Detailed Financial Analysis
The company’s second quarter financial results showed a year-over-year decline in both net income and distributable earnings. Net income decreased from $4.2 million ($0.29 per share) in Q2 2024 to $2.7 million ($0.18 per share) in Q2 2025, while distributable earnings declined from $4.5 million to $4.3 million over the same period.
The following chart illustrates the company’s financial summary for the quarter:
The loan portfolio decreased from $690.9 million at the end of Q1 2025 to $665.4 million at the end of Q2 2025, primarily due to loan repayments exceeding new originations. During the quarter, SEVN received $70.6 million in loan repayments while closing two new loans totaling $46 million.
Interest rate trends continue to impact the company’s earnings, as shown in this chart:
The weighted average coupon rate on investments has declined from 7.23% in 2023 to 6.52% in 2025, putting pressure on the company’s net interest margin. This trend aligns with the company’s previous guidance that lower interest rates would impact earnings.
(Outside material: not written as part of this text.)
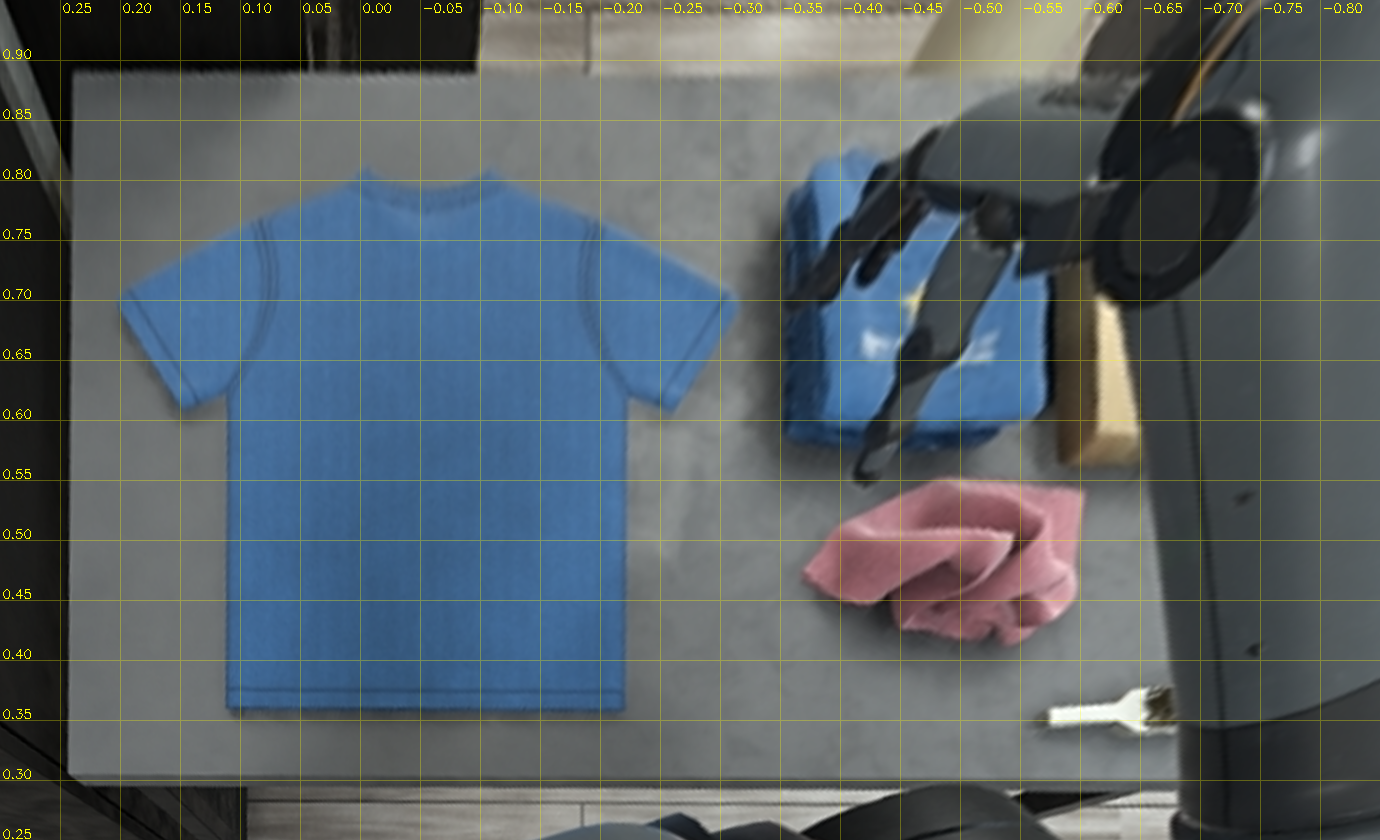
Portfolio Management and Risk Profile
Seven Hills maintains a diversified loan portfolio across property types and geographic regions. The portfolio consists of 23 loans with an average commitment of $28.9 million and a weighted average risk rating of 2.9 (on a scale of 1-5, with 1 being the lowest risk).
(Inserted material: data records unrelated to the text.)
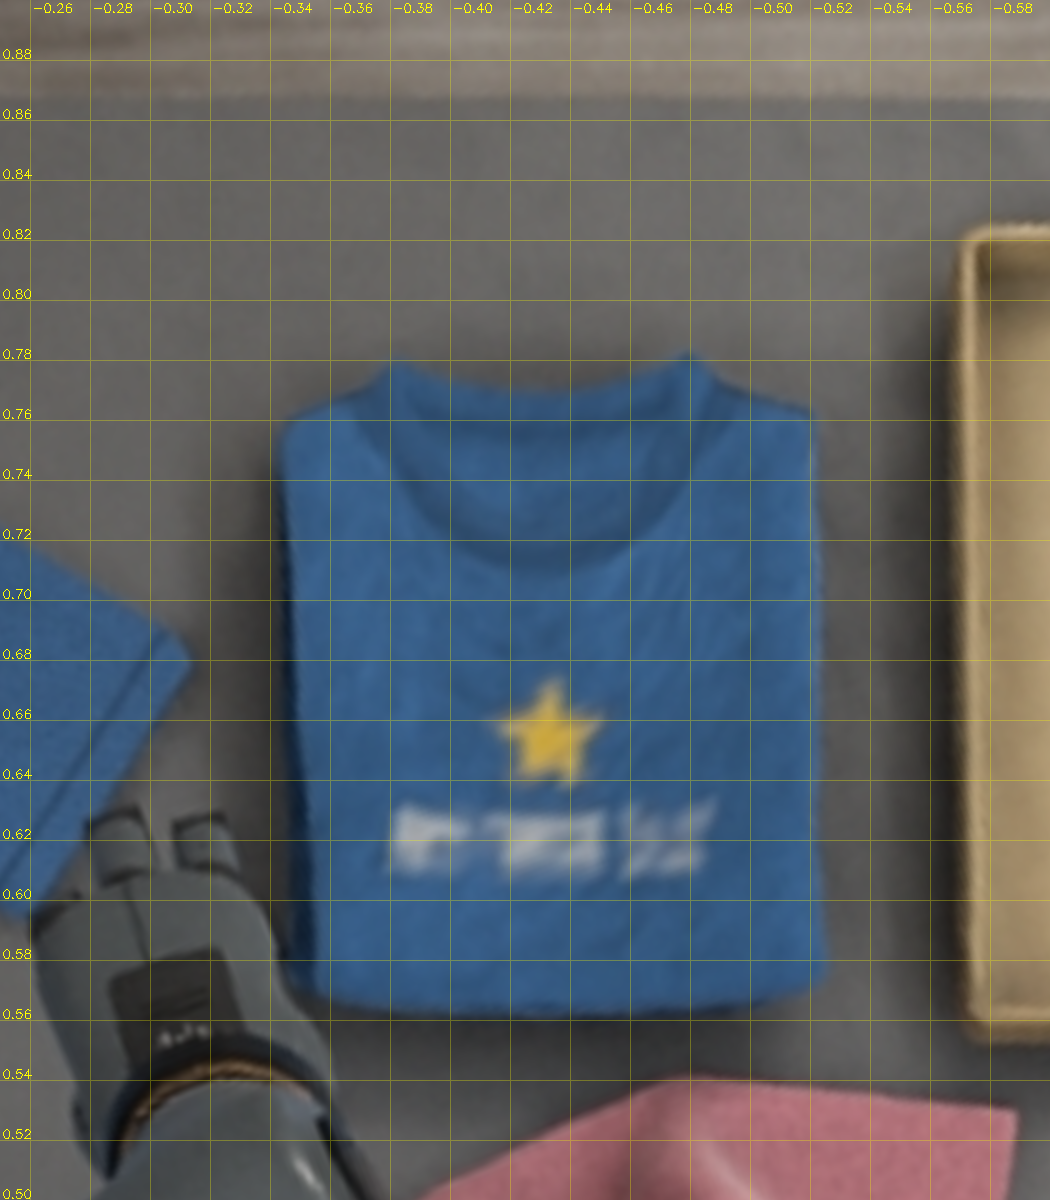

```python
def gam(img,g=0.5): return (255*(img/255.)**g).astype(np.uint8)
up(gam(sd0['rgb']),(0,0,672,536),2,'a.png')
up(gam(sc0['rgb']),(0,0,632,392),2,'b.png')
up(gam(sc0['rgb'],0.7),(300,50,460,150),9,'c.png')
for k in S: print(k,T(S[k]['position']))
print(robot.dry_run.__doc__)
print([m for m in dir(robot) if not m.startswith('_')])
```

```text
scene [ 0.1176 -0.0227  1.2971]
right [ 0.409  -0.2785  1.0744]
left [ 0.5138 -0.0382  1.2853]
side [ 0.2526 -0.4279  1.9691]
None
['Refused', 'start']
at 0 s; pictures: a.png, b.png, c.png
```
The following chart shows the company’s loan portfolio originations and diversity:
By property type, the portfolio is diversified with multifamily representing 33%, office 26%, industrial 26%, hotel 13%, and retail 2%. Geographically, the portfolio is spread across the South (41%), West (22%), Midwest (21%), and East (16%).
The company’s credit quality metrics remain stable, as illustrated in this breakdown:
The weighted average loan-to-value ratio stands at 68%, with 52% of the portfolio having LTVs of 70% or below. The risk rating distribution shows 78% of the portfolio rated 3 or better, with no loans currently impaired.
Interest Rate Sensitivity and Forward Outlook
Seven Hills provided an interest rate sensitivity analysis showing the potential impact of SOFR rate changes on its earnings:
A 100 basis point increase in rates would benefit the company by approximately $0.13 per share annually, while a 100 basis point decrease would negatively impact earnings by $0.07 per share. This sensitivity reflects the company’s floating rate loan portfolio and financing structure.
Looking ahead, Seven Hills appears positioned to navigate the current interest rate environment with its conservative leverage and significant liquidity. The company’s focus on maintaining a diversified portfolio across property types and geographic regions should help mitigate risks, though pressure on net interest income is likely to continue if interest rates decline further.
The reduction in quarterly distribution to $0.28 per share (from $0.35 in Q1) suggests management is taking a more conservative approach to capital allocation amid the challenging interest rate environment. Based on SEVN’s current stock price of $10.67, the new distribution represents an annualized yield of approximately 10.5%.
Seven Hills stock closed at $10.67 on July 28, 2025, down 0.47% for the day and trading near the lower end of its 52-week range of $10.18 to $14.66. The stock has faced pressure in recent months as investors assess the impact of changing interest rates on commercial real estate finance companies.